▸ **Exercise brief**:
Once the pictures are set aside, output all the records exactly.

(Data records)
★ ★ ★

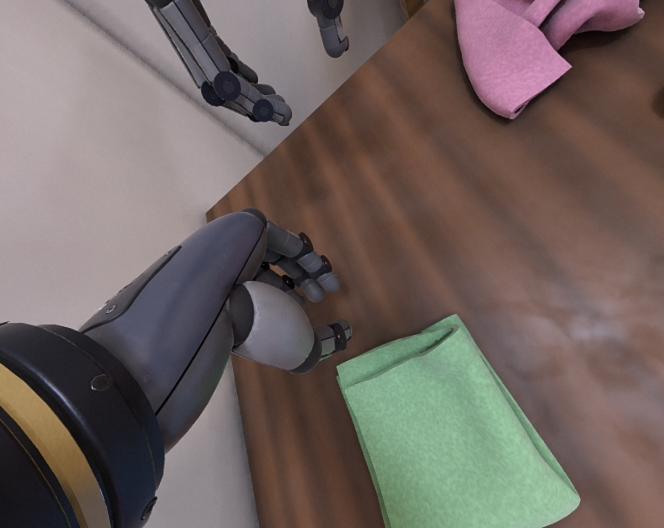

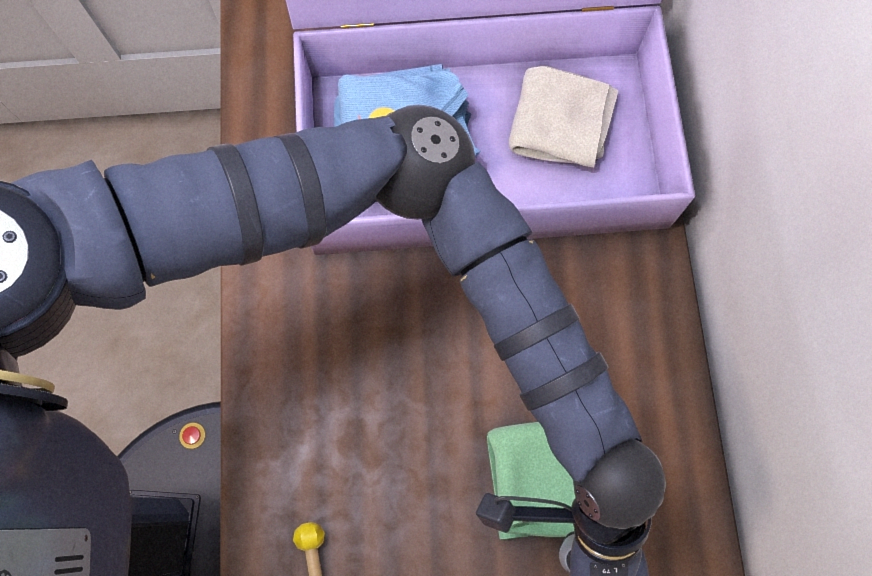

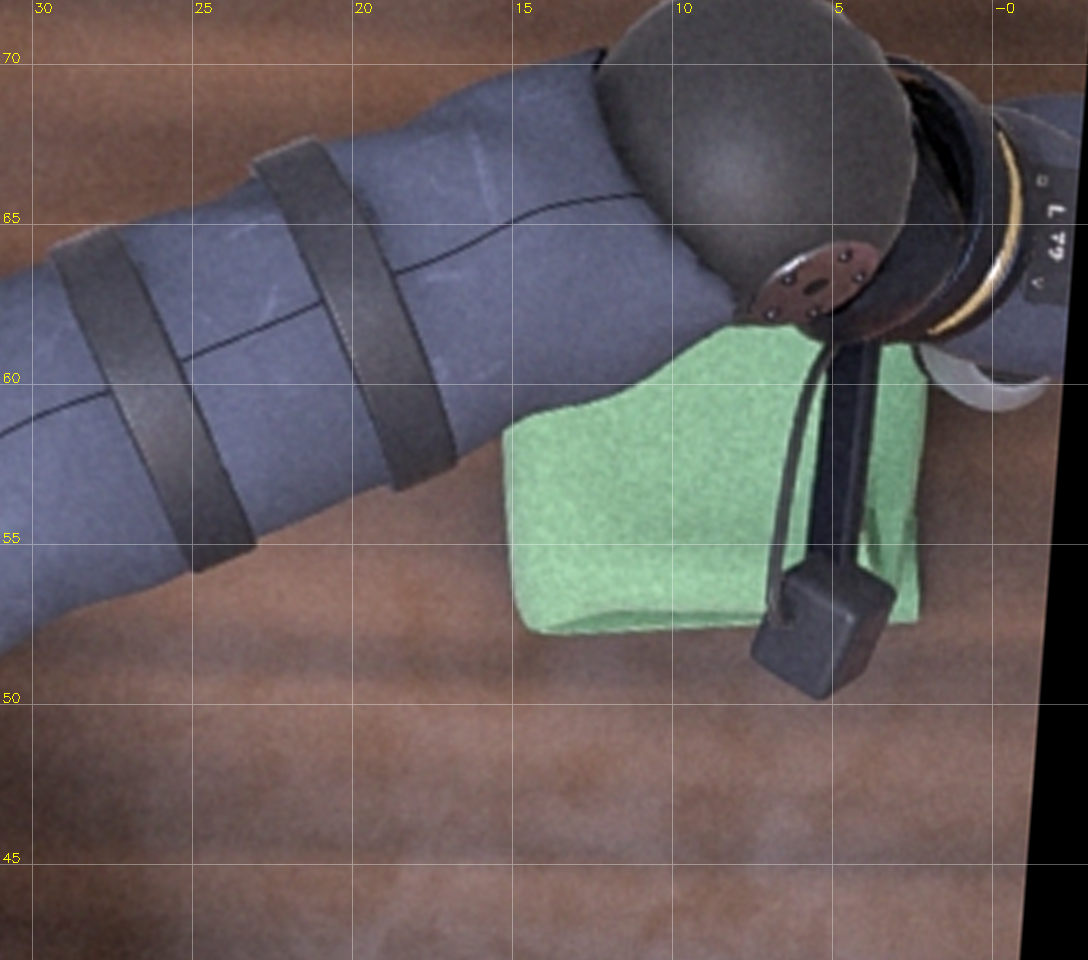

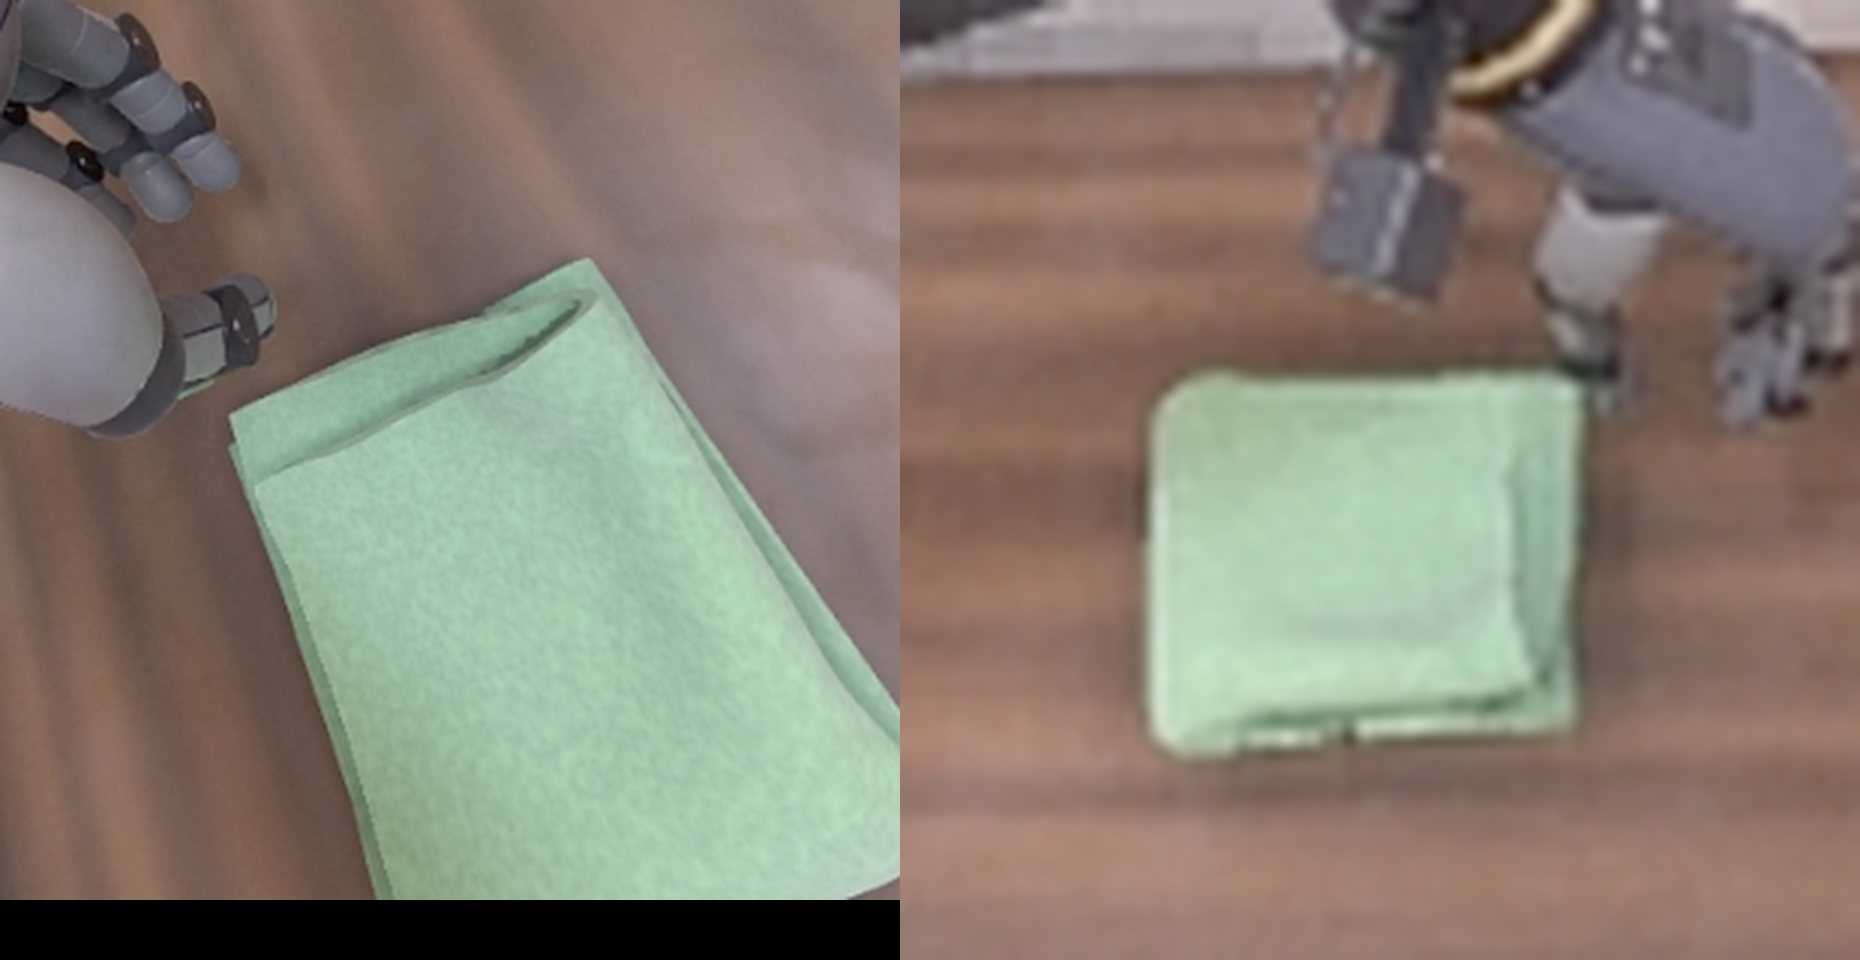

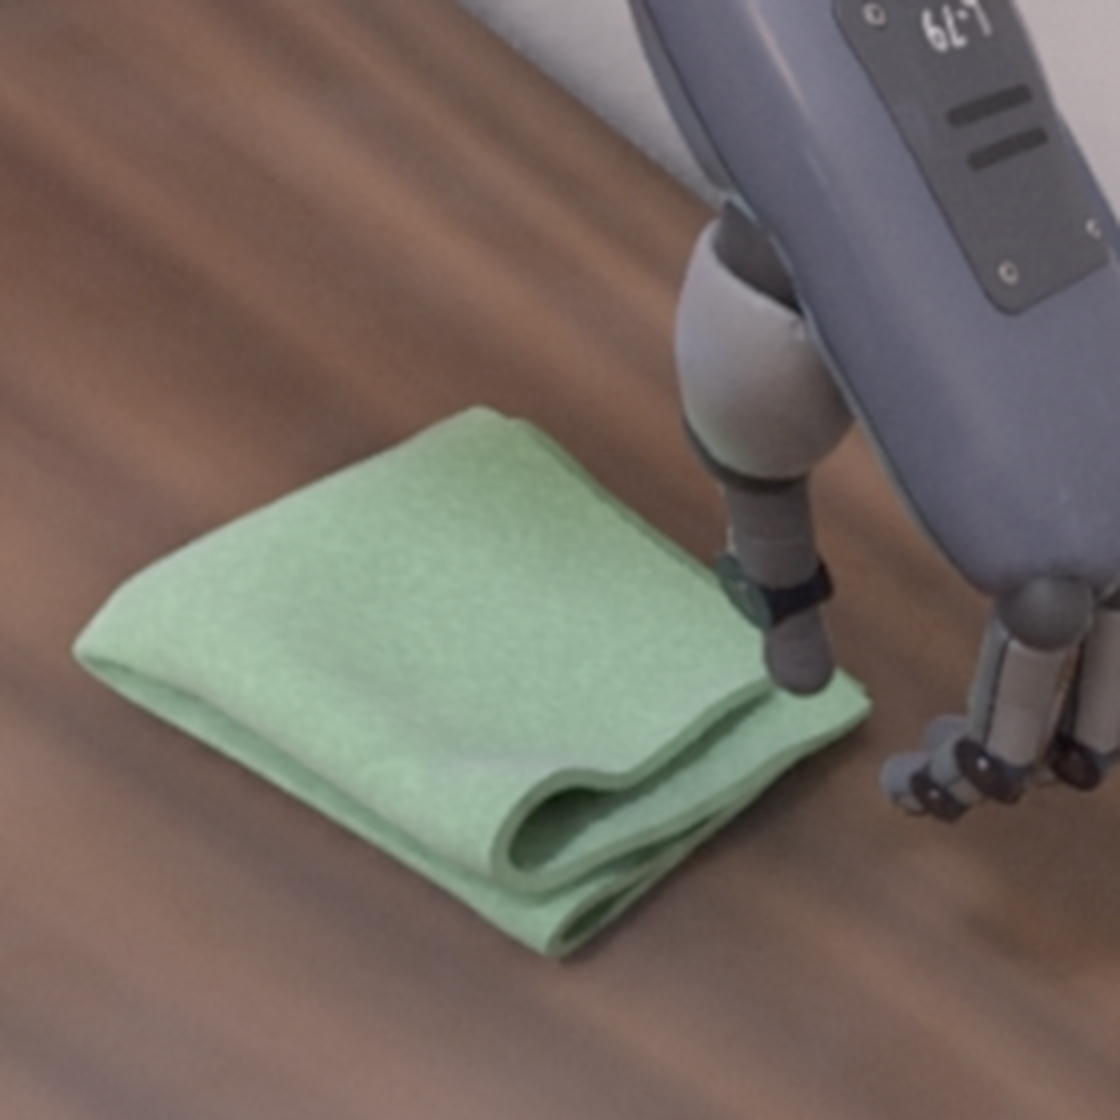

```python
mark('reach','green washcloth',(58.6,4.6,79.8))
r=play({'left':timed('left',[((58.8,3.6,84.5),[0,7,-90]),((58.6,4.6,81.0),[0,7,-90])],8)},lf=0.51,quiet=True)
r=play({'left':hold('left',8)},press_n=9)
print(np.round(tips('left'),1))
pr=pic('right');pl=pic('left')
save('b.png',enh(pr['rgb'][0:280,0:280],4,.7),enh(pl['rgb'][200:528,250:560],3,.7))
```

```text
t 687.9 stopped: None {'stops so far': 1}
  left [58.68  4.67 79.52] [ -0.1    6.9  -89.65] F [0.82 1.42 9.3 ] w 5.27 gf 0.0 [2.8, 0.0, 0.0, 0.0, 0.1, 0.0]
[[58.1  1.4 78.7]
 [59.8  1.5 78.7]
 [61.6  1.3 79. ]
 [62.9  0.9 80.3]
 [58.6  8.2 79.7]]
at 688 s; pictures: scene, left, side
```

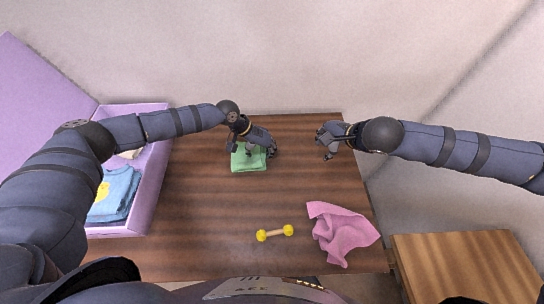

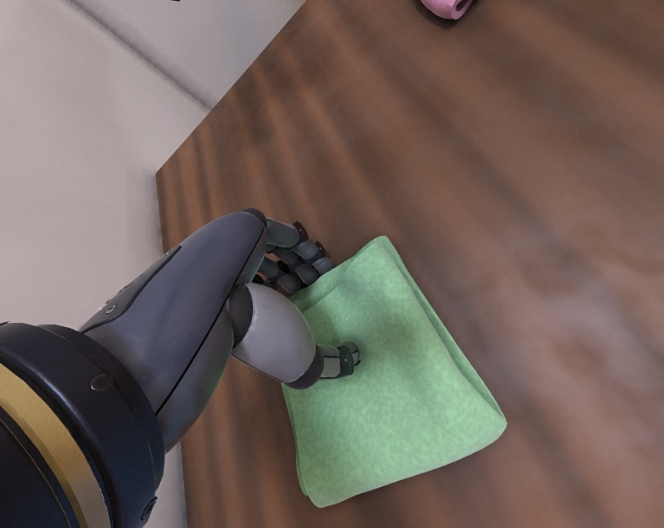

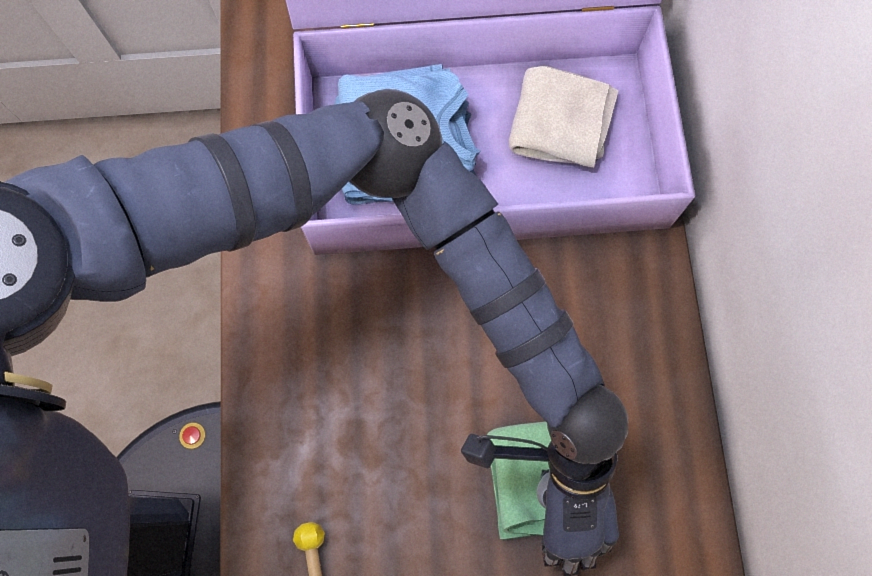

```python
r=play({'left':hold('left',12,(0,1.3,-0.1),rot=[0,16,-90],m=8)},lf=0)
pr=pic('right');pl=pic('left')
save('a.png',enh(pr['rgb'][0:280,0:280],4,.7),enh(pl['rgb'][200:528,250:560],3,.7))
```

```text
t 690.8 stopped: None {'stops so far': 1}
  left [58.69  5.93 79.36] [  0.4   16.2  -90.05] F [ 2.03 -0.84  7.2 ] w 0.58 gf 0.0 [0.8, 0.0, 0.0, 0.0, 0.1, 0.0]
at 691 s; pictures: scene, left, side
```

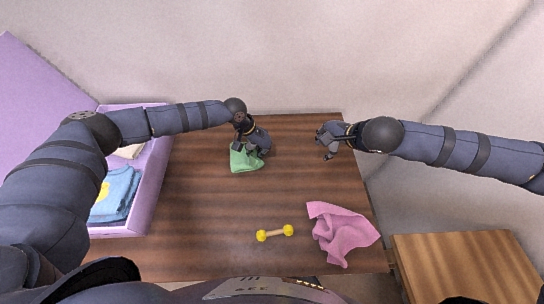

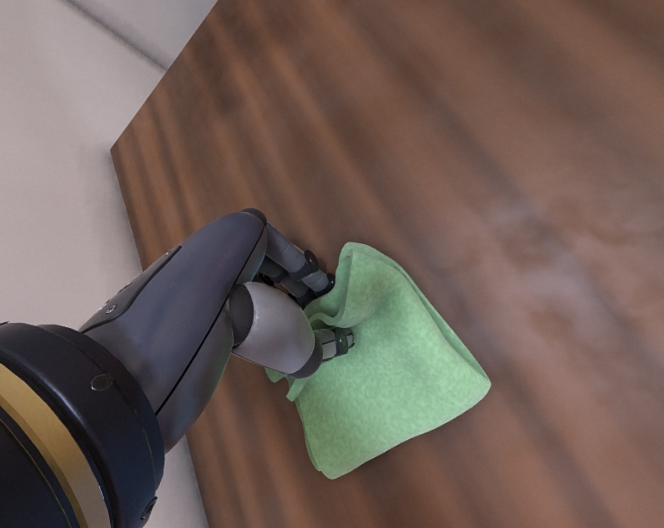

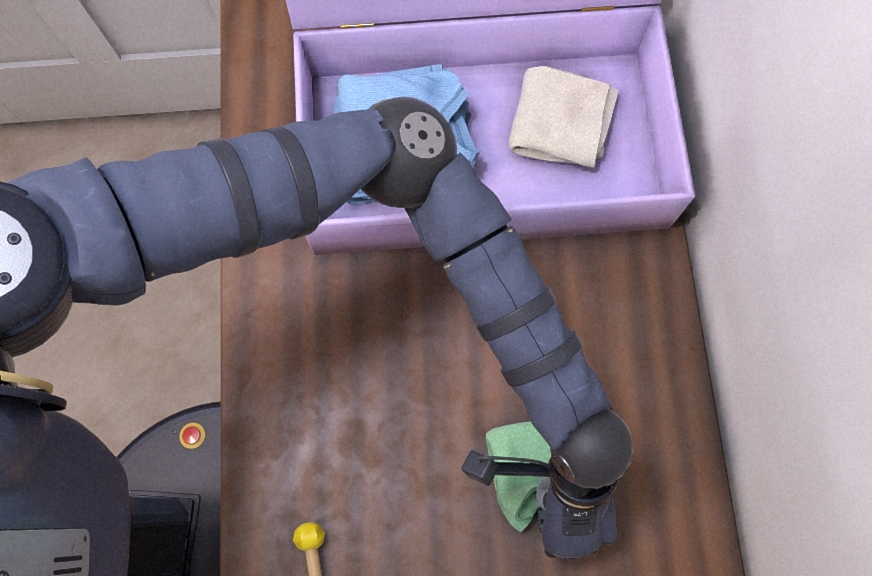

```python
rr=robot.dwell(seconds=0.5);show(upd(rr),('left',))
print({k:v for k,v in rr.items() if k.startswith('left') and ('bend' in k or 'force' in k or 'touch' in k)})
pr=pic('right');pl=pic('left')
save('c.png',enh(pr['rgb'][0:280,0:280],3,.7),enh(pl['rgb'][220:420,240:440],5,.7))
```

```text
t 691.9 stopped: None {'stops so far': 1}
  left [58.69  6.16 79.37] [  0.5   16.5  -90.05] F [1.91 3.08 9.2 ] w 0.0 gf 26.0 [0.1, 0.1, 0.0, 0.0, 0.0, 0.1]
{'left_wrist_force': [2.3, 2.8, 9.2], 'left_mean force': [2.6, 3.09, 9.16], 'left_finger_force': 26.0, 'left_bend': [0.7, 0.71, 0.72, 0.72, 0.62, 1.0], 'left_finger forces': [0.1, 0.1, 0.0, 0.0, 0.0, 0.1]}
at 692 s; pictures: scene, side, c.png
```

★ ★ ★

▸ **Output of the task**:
```python
mark('reach','green washcloth',(58.6,4.6,79.8))
r=play({'left':timed('left',[((58.8,3.6,84.5),[0,7,-90]),((58.6,4.6,81.0),[0,7,-90])],8)},lf=0.51,quiet=True)
r=play({'left':hold('left',8)},press_n=9)
print(np.round(tips('left'),1))
pr=pic('right');pl=pic('left')
save('b.png',enh(pr['rgb'][0:280,0:280],4,.7),enh(pl['rgb'][200:528,250:560],3,.7))
```

```text
t 687.9 stopped: None {'stops so far': 1}
  left [58.68  4.67 79.52] [ -0.1    6.9  -89.65] F [0.82 1.42 9.3 ] w 5.27 gf 0.0 [2.8, 0.0, 0.0, 0.0, 0.1, 0.0]
[[58.1  1.4 78.7]
 [59.8  1.5 78.7]
 [61.6  1.3 79. ]
 [62.9  0.9 80.3]
 [58.6  8.2 79.7]]
at 688 s; pictures: scene, left, side
```




```python
r=play({'left':hold('left',12,(0,1.3,-0.1),rot=[0,16,-90],m=8)},lf=0)
pr=pic('right');pl=pic('left')
save('a.png',enh(pr['rgb'][0:280,0:280],4,.7),enh(pl['rgb'][200:528,250:560],3,.7))
```

```text
t 690.8 stopped: None {'stops so far': 1}
  left [58.69  5.93 79.36] [  0.4   16.2  -90.05] F [ 2.03 -0.84  7.2 ] w 0.58 gf 0.0 [0.8, 0.0, 0.0, 0.0, 0.1, 0.0]
at 691 s; pictures: scene, left, side
```




```python
rr=robot.dwell(seconds=0.5);show(upd(rr),('left',))
print({k:v for k,v in rr.items() if k.startswith('left') and ('bend' in k or 'force' in k or 'touch' in k)})
pr=pic('right');pl=pic('left')
save('c.png',enh(pr['rgb'][0:280,0:280],3,.7),enh(pl['rgb'][220:420,240:440],5,.7))
```

```text
t 691.9 stopped: None {'stops so far': 1}
  left [58.69  6.16 79.37] [  0.5   16.5  -90.05] F [1.91 3.08 9.2 ] w 0.0 gf 26.0 [0.1, 0.1, 0.0, 0.0, 0.0, 0.1]
{'left_wrist_force': [2.3, 2.8, 9.2], 'left_mean force': [2.6, 3.09, 9.16], 'left_finger_force': 26.0, 'left_bend': [0.7, 0.71, 0.72, 0.72, 0.62, 1.0], 'left_finger forces': [0.1, 0.1, 0.0, 0.0, 0.0, 0.1]}
at 692 s; pictures: scene, side, c.png
```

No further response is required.